A differenza di quanto è avvenuto per altre città italiane (come Venezia, Trieste, Livorno e Napoli, dove i Greci avevano formato, nei secoli passati, fiorenti comunità) la presenza ortodossa a Bologna è un fenomeno assai recente. Potremmo farla iniziare dalla fine degli anni ’60 e dall’inizio degli anni ‘70, quando il nostro Ateneo ha conosciuto un afflusso notevolissimo di studenti greci (si tratta di una presenza ancora attuale, anche se in quantità decisamente molto minore). Si trattava di una presenza effimera in quanto, finiti gli studi, questi Greci rientravano in patria, anche se ovviamente c’era un continuo ricambio.
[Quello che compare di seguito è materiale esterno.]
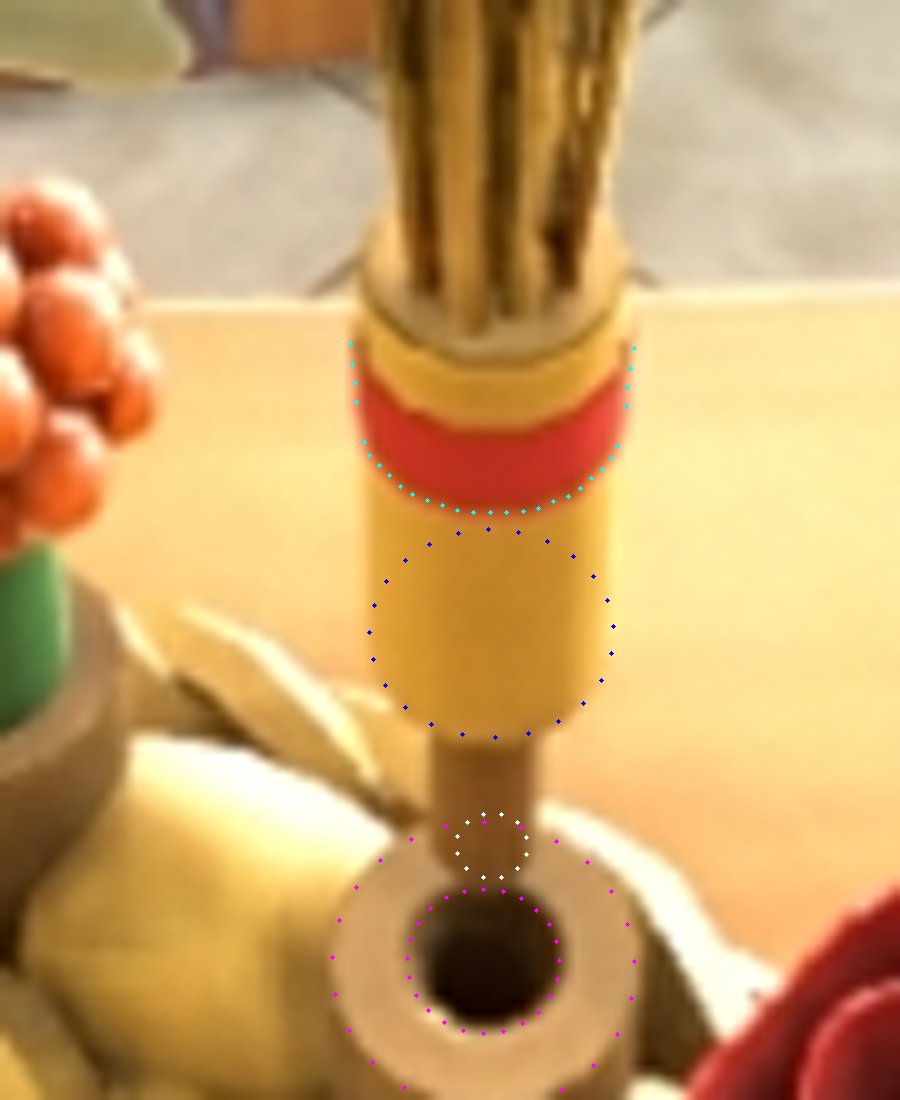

Tuttavia un certo numero è rimasto a svolgere attività professionale nella nostra città: essenzialmente da essi è formata la Comunità Ellenica di Bologna, che si è costituita nel 1981 in un organismo ufficiale, con sede a Villanova di Castenaso. Una vera e propria ondata migratoria di cristiani ortodossi è iniziata, a partire dall’ultimo decennio del secolo scorso, con la caduta dei regimi totalitari nell’Europa Orientale: dalla Romania c’è stato un notevole afflusso di migranti in cerca di lavoro, come anche dalla Moldavia e dall’Ucraina. In questi ultimi due casi si tratta di migrazioni essenzialmente femminili e temporanee, in quanto i soggetti vengono in Italia a svolgere lavori domestici e soprattutto di assistenza domiciliare per capitalizzare risorse che i mariti o i figli possono poi utilizzare in patria per intraprendere attività commerciali. Anche in questo caso il ricambio di persone è stato, sino ad oggi, continuo.
Gli ortodossi greci e russi: una storia intrecciata.
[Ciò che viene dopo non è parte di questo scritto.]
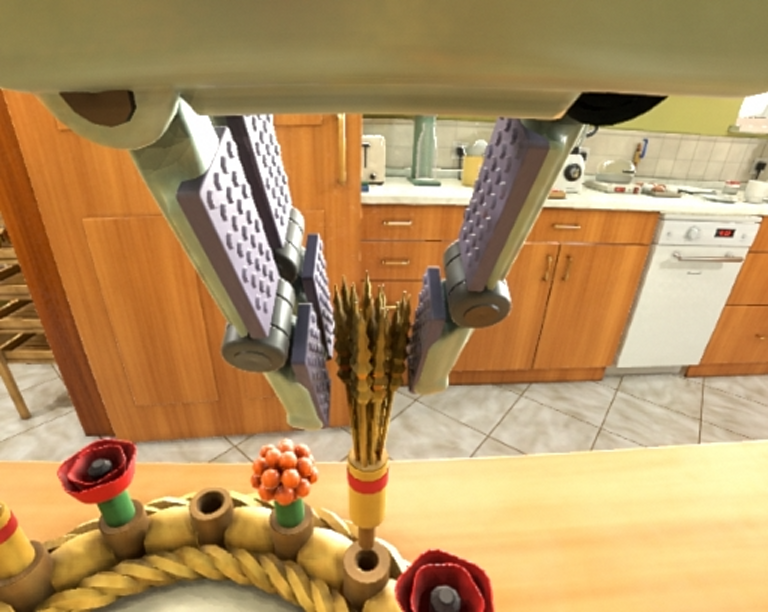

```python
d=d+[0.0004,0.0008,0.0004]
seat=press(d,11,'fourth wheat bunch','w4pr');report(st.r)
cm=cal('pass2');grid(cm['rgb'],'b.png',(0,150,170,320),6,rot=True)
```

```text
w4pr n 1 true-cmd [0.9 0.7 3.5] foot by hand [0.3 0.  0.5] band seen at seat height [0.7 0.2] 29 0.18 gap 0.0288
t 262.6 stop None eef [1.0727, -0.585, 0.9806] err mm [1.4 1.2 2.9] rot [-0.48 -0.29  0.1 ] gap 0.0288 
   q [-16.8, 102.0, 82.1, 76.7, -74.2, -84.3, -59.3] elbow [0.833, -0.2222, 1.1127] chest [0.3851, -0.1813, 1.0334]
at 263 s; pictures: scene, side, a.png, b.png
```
Per quanto riguarda la cura pastorale degli ortodossi in Italia il patriarcato ecumenico (cioè la Grande Chiesa di Costantinopoli, Nuova Roma) ne rivendica l’esclusività, sulla base del canone 28 del concilio di Calcedonia del 451, che attribuisce a questo patriarcato la giurisdizione sugli ortodossi al di fuori dello spazio geo-politico dell’Ortodossia. Per questo, alla fine degli anni ’60 o agli inizi degli anni ’70, il rettore della chiesa greca di S. Giorgio a Venezia (la parrocchia da cui allora dipendeva Bologna), l’archimandrita Cherouvim Malissianos, veniva periodicamente a Bologna, in un giorno feriale, a celebrare la divina Liturgia nella chiesa di S. Sigismondo, in zona universitaria, allora sede del Centro Universitario Cattolico. Un sacerdote del C.U.C. assisteva alla liturgia, in alba e stola (ricordo che diceva che andava a fare Paolo VI con Atenagora!) Questa iniziativa ebbe breve durata a causa di turbolenze politiche: gruppi di studenti incominciarono a dimostrare fuori della chiesa, per protestare contro la Chiesa ortodossa che in Grecia era solidale con la dittatura dei Colonnelli. Non solo l’archimandrita non volle più venire, ma le stesse autorità cattoliche bolognesi erano molto contrariate per questa situazione, che più di una volta aveva richiesto la presenza delle forze dell’ordine.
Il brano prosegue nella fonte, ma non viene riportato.